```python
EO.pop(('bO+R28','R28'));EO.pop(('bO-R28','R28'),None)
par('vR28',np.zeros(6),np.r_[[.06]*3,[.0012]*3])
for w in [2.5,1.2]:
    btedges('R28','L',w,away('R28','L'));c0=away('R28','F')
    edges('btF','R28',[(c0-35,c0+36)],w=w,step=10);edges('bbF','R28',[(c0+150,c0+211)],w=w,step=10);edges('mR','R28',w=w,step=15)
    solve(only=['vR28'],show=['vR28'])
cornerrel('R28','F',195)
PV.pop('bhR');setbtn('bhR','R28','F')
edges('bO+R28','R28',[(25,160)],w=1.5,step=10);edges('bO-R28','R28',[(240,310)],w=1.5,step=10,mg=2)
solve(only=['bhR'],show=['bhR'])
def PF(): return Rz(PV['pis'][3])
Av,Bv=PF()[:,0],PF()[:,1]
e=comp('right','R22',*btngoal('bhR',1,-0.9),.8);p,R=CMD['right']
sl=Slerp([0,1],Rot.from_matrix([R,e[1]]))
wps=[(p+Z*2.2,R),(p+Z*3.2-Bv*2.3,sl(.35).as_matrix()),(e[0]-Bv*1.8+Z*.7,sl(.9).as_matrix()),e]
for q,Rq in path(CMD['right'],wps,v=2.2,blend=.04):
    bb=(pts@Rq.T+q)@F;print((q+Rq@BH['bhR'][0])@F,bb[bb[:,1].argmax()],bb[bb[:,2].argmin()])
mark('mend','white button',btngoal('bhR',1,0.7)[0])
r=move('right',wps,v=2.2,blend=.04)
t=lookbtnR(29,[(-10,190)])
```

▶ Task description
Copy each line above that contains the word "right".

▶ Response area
e=comp('right','R22',*btngoal('bhR',1,-0.9),.8);p,R=CMD['right']
for q,Rq in path(CMD['right'],wps,v=2.2,blend=.04):
r=move('right',wps,v=2.2,blend=.04)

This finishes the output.